Like me, I think most of my high-school friends can still recite Pepi’s phone number (315-363-7580) from memory. Pepi’s was the destination for post-soccer match hangouts, family gatherings, birthday parties, the place to linger after high-school dances, first dates, last dates, and endless hours pumping tokens into Space Invaders, Dig Dug, Ms. Pac-Man, and Frogger in their adjoining arcade. Plus they had a popular free-standing payphone (remember those?) in the parking lot where kids would call their parents for a ride to make it back home before curfew.
As is the case with restaurants with history there will always be people who hang on to the memories of their past experiences (guilty) and whenever I’m back home I’ll hear people say Pepi’s isn’t what it used to be. Prices are too high, the quality of the pizza isn’t the same, service has gone downhill.

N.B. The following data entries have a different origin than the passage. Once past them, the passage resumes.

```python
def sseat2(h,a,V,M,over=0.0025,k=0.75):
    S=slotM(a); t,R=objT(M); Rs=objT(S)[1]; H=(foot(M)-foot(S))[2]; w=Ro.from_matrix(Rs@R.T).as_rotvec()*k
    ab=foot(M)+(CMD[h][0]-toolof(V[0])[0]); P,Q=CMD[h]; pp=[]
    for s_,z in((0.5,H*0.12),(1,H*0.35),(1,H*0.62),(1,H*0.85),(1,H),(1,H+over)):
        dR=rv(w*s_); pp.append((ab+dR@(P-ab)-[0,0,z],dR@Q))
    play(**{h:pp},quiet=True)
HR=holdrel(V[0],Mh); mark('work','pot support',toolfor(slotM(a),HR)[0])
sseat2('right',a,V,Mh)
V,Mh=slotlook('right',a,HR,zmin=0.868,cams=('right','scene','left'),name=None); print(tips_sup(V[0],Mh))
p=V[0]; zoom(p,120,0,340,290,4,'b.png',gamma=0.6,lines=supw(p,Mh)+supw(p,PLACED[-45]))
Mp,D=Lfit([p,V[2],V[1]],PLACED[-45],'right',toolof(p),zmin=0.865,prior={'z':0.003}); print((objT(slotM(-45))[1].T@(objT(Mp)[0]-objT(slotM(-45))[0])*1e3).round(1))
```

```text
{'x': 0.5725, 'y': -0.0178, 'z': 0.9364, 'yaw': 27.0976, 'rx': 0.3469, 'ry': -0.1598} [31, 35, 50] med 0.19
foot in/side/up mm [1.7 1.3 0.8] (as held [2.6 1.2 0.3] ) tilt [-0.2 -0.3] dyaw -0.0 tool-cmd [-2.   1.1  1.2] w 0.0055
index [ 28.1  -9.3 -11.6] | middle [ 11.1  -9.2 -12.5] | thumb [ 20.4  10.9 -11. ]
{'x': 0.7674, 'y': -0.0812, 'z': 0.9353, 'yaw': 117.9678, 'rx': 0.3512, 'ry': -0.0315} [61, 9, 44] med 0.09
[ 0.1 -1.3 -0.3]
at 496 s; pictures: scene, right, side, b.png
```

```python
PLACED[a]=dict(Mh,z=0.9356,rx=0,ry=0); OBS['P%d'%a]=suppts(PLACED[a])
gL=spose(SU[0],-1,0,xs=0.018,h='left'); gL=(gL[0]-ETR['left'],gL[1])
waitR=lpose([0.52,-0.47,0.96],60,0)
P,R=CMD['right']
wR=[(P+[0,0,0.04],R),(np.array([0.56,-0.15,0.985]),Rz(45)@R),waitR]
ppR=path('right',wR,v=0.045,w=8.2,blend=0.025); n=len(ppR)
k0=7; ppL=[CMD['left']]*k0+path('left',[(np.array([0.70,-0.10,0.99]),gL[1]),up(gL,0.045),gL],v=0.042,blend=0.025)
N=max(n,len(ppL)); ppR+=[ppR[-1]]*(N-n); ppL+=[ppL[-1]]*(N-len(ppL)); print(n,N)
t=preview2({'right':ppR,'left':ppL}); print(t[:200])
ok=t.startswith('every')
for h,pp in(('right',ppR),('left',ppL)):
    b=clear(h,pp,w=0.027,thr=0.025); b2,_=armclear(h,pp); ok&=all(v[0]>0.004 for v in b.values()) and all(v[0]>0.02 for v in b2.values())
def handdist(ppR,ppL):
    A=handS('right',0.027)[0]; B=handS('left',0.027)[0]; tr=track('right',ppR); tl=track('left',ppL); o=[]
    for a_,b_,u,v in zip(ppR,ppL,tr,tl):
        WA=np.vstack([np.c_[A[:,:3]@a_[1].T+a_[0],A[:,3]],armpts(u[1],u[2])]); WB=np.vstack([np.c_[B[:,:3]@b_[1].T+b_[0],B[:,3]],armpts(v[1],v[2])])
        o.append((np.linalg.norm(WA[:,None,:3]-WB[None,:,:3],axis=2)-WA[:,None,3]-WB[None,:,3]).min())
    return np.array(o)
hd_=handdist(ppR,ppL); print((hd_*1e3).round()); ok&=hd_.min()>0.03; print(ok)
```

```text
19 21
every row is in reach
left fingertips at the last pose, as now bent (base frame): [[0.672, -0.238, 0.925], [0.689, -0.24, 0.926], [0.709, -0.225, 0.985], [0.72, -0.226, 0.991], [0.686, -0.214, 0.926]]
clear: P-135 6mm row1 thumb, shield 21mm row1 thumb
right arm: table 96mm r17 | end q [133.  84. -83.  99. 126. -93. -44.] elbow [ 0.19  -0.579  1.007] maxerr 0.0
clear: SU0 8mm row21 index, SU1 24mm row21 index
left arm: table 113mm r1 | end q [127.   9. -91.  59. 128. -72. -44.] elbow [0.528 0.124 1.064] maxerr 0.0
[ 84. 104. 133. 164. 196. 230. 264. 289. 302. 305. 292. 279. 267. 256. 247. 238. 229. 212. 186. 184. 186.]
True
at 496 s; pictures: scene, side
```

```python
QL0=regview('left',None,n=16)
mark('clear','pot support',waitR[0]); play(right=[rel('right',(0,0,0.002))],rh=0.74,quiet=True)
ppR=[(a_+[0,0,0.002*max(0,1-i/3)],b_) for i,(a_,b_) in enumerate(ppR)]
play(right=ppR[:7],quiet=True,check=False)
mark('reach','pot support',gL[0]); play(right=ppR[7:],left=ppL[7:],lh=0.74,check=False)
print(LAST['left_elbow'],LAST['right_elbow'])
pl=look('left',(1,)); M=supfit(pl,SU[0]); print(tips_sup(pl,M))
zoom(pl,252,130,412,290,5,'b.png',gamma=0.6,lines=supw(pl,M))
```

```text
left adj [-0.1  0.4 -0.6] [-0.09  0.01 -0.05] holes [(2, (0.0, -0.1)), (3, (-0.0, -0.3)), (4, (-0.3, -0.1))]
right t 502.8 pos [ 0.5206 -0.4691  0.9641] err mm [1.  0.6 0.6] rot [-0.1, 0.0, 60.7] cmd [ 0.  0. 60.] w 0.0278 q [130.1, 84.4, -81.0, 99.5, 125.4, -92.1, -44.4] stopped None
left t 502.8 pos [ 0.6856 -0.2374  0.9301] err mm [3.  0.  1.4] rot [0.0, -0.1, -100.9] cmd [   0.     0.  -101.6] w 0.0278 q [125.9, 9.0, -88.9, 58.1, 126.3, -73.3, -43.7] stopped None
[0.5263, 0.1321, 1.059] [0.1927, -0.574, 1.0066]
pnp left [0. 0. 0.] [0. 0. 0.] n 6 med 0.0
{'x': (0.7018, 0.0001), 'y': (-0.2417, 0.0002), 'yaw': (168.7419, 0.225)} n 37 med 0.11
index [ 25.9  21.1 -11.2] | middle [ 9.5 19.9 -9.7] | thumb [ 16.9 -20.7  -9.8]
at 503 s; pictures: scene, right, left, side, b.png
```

And yes, I’ve had some sub-par pies at Pepi’s in recent years—underbaked, too much cheese versus sauce, thrifty with the toppings—but as I have fewer chances these days to have a Pepi’s pie I tend to be more forgiving than locals who order with more frequency. And my nostalgia for those pizzas of my youth and the memories of so many Pepi’s runs to pick up a couple of pizzas with my father when I was back home from college or visiting over the holidays from Seattle or New York is a powerful force.
I don’t make it back home as much as I used to and when I pull up to my sister’s home and see a few discarded Pepi’s boxes in the recycling pile in the garage I would protest, “You knew I was coming home. You couldn’t hold out one more day?” But even if it was Christmas and trays of Chicken Riggies, Utica greens, baked ham, and ziti were on deck for the next few days I would still sneak out for a Pepi’s pizza. And when it lands just right—a bit well-done with some char, the proper balance of tangy sauce and cheese, and the proper distribution of salty toppings—it is a thing of beauty.